The deep web is comprised of a large corpus of information hidden behind the searchable web interfaces. Accessing content through searchable interfaces is somehow a challenging task. One of the challenges in accessing the deep web is automatically filling the searchable web forms for retrieving the maximum number of records by a minimum number of submissions. The paper proposes a methodology to improve the existing method of getting informative data behind searchable forms by automatically submitting web forms. The form text field values are obtained through Bayesian inferences. Using Bayesian networks, the authors aim to infer the values of text fields using the existing values in the label value set (LVS) table. Various experiments have been conducted to measure the accuracy and computation time taken by the proposed value selection method.

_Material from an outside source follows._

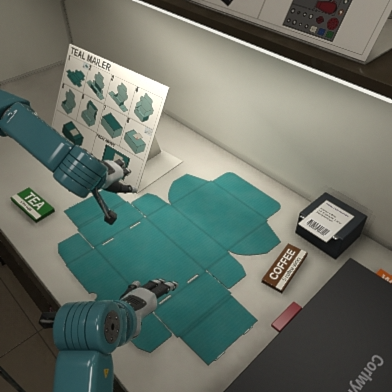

It proves to be highly accurate and takes less computation time than the existing term frequency-inverse document frequency (TF-IDF) method, hence increasing the performance of the crawler.

Suggested Citation

  • Diksha Malhotra & Rajesh Bhatia & Manish Kumar, 2023. "Automated Selection of Web Form Text Field Values Based on Bayesian Inferences," International Journal of Information Retrieval Research (IJIRR), IGI Global, vol. 13(1), pages 1-13, January.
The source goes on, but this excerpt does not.